Perturbation theory approximates a solution by expanding around a known answer in powers of a small parameter. The series diverges — the coefficients grow so fast that summing all terms gives infinity rather than a finite answer. For decades, divergence was treated as a deficiency: the method breaks down, and you need something else to reach the non-perturbative regime.
Resurgence says the divergence is not a breakdown. It is information. Schwick (2026) constructs non-perturbative partition functions for the Virasoro minimal string and shows that negative-tension D-branes — non-perturbative objects that cannot appear at any finite order of perturbation theory — leave their signatures in the pattern of divergence of the perturbative series itself. The perturbative series knows about the non-perturbative objects. It encodes their properties in the specific way it fails to converge.
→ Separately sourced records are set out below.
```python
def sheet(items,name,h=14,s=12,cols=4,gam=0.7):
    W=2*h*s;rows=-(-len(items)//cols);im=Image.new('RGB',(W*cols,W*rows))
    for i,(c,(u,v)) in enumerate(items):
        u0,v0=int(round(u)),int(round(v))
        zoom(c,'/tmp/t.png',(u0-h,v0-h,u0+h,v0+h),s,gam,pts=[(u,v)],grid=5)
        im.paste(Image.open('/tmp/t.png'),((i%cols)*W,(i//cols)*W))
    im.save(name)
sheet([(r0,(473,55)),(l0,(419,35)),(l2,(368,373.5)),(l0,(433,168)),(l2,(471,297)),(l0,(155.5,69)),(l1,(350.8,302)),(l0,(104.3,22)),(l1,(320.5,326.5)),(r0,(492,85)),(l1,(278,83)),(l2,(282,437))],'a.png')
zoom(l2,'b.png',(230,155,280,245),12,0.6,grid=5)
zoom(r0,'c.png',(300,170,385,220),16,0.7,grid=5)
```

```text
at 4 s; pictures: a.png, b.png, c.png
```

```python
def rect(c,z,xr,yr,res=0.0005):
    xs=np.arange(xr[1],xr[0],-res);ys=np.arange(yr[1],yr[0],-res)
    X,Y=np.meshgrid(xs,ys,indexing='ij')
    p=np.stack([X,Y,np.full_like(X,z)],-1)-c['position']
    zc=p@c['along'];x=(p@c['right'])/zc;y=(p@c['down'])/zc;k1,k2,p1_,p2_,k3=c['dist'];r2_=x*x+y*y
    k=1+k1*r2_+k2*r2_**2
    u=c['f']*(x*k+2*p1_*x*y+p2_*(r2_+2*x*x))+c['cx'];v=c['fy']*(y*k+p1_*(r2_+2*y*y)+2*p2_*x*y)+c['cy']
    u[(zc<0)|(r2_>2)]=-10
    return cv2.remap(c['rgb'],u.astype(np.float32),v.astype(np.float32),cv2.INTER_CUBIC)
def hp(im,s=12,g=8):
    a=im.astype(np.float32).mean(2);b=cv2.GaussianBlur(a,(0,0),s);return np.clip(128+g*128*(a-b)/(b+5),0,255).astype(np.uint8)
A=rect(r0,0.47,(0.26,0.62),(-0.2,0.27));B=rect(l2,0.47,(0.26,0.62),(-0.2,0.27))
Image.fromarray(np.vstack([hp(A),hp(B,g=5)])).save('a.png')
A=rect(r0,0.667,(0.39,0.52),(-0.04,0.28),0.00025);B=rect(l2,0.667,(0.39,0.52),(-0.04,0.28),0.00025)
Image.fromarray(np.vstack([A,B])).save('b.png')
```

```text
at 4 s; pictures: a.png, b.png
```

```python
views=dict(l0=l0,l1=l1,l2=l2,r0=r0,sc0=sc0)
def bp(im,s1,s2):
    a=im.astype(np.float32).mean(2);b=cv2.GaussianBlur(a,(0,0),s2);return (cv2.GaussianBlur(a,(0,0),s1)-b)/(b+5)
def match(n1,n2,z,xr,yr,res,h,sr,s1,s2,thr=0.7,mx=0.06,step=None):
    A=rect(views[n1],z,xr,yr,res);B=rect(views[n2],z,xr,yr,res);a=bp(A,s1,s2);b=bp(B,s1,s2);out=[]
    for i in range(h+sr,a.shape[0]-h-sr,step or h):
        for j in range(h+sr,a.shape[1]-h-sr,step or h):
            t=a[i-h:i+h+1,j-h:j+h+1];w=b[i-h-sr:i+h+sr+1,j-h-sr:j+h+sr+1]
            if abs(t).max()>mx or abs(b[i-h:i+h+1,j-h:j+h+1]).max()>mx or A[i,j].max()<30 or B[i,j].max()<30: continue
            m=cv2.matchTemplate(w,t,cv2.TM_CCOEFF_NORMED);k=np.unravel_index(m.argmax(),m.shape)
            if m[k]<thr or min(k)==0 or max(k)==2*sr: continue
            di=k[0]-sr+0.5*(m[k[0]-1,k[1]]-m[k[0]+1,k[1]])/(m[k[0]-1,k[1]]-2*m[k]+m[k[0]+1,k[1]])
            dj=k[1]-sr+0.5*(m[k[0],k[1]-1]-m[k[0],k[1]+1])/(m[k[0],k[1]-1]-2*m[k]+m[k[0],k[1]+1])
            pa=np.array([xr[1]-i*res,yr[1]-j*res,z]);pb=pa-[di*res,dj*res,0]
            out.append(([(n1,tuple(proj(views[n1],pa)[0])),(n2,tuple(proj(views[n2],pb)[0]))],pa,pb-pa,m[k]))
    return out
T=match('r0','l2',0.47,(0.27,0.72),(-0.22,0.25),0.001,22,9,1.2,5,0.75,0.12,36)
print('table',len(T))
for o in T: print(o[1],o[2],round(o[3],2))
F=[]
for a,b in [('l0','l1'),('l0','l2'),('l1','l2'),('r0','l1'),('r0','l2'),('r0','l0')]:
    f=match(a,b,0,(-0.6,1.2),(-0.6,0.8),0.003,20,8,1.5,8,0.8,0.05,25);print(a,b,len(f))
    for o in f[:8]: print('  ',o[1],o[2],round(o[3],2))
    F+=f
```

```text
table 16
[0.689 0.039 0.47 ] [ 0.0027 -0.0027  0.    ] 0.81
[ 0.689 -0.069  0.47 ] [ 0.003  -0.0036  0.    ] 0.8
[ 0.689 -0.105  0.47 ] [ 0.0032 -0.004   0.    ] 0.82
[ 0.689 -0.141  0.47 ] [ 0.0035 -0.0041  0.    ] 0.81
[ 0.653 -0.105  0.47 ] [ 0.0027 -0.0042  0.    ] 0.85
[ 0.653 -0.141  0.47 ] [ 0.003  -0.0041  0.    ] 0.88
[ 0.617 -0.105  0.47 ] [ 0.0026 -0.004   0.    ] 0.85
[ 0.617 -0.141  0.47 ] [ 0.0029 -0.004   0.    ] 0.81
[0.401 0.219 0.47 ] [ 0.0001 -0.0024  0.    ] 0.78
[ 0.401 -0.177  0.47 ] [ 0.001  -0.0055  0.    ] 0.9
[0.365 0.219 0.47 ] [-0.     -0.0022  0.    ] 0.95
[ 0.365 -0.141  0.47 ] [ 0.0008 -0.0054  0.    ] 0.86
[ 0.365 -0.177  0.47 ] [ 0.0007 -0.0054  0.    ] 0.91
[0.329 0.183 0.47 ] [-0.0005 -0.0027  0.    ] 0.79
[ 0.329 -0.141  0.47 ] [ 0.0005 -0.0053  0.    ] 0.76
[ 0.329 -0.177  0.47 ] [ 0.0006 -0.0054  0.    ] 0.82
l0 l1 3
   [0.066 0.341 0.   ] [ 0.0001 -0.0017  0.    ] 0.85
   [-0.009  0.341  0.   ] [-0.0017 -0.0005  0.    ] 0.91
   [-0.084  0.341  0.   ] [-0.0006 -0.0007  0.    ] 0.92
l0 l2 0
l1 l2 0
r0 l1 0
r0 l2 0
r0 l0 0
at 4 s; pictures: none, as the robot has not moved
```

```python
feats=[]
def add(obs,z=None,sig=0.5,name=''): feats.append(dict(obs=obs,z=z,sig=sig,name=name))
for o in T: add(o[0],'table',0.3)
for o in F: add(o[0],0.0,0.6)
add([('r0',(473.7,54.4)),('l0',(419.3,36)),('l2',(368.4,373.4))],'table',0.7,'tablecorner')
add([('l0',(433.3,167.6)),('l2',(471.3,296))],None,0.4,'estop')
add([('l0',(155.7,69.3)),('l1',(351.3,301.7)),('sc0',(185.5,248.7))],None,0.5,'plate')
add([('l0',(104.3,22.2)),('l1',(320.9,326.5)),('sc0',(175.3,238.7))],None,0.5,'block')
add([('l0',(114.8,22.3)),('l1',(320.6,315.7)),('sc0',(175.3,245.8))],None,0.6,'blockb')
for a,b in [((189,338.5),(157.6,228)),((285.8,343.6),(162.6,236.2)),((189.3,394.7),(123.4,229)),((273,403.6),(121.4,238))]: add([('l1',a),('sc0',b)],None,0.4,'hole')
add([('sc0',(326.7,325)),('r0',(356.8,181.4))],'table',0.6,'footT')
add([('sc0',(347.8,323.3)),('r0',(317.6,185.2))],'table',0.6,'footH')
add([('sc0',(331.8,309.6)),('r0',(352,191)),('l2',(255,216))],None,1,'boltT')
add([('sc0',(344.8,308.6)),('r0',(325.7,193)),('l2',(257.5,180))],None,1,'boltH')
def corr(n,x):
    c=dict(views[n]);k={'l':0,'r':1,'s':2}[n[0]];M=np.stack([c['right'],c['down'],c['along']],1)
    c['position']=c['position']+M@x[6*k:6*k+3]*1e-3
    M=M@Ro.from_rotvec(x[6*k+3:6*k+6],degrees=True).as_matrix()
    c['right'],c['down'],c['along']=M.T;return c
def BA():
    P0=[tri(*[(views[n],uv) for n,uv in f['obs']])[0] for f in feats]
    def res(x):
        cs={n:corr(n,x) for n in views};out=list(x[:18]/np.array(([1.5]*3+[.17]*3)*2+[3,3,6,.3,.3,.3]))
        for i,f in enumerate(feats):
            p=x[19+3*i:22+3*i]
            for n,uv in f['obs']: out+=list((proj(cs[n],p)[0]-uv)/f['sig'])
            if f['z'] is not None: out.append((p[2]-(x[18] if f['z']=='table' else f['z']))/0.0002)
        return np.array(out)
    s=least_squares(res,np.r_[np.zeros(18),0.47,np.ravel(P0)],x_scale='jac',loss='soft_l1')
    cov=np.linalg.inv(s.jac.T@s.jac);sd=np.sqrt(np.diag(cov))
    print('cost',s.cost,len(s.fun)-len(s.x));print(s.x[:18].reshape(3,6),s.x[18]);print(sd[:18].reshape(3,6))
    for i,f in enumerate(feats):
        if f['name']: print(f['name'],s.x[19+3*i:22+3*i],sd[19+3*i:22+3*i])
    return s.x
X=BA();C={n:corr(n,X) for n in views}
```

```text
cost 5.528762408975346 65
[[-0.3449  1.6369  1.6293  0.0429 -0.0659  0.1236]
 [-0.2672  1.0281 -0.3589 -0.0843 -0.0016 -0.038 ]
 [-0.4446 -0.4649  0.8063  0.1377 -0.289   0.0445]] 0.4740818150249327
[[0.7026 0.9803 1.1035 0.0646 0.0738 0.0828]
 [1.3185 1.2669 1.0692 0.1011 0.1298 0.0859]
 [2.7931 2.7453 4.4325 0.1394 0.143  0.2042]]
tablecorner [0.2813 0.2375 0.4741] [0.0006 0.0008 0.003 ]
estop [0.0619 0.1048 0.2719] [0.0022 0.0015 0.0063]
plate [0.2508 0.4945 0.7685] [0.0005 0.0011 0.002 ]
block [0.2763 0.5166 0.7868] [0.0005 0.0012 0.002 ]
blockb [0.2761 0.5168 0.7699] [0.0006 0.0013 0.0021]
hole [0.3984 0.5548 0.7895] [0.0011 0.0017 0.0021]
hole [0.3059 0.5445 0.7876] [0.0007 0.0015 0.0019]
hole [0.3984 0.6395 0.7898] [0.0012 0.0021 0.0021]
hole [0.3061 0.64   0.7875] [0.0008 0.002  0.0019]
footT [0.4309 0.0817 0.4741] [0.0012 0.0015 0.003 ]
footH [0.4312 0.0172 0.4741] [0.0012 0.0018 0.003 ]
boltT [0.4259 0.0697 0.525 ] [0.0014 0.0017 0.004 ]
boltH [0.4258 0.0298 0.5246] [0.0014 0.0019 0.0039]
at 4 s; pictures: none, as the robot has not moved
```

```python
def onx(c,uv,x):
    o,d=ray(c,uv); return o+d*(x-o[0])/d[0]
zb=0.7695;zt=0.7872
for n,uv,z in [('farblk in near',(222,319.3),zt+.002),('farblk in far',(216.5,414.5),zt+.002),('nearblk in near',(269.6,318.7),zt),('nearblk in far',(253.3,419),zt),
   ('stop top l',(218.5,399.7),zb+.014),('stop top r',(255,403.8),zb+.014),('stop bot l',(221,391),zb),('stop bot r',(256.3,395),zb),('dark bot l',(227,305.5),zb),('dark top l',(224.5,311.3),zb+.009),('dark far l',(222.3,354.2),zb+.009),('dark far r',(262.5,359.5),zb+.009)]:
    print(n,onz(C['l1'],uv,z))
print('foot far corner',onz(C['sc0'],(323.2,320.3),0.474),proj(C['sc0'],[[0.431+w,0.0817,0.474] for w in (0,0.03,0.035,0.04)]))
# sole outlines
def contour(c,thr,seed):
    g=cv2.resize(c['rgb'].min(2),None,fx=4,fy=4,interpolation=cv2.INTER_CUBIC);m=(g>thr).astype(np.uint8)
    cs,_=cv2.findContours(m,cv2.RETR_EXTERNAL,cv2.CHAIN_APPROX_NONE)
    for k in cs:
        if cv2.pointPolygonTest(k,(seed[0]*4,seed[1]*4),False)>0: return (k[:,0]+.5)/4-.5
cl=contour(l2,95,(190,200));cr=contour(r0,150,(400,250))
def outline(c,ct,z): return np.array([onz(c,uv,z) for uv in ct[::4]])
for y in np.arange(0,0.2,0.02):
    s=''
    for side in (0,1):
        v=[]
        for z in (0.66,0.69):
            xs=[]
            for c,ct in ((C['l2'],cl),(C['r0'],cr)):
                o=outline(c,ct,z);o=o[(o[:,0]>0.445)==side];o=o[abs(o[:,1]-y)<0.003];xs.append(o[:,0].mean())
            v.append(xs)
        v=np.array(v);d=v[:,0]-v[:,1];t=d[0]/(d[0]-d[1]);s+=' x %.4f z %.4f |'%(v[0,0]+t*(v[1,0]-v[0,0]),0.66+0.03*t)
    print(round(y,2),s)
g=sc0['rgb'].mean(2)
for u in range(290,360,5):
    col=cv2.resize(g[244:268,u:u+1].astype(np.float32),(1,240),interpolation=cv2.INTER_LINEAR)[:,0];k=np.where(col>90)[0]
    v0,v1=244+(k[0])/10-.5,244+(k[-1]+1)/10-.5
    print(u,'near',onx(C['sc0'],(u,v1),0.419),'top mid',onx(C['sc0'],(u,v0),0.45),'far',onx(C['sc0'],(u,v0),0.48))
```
The mechanism is precise: the coefficients of the divergent series grow at rates controlled by the actions (energies) of the non-perturbative objects. A D-brane with action S produces a factorial growth in the perturbative coefficients that goes as n! × S^(-n). Different non-perturbative objects produce different growth patterns. Reading the divergence carefully — through Borel summation and lateral resummation — reconstructs the non-perturbative sector from the perturbative data alone. The failure and the knowledge are the same data.
The general principle: a method that appears to fail at its boundary can encode, in the pattern of its failure, exactly the information needed to extend it beyond that boundary. Divergence is not the absence of an answer. It is the answer in a form that requires a different reading.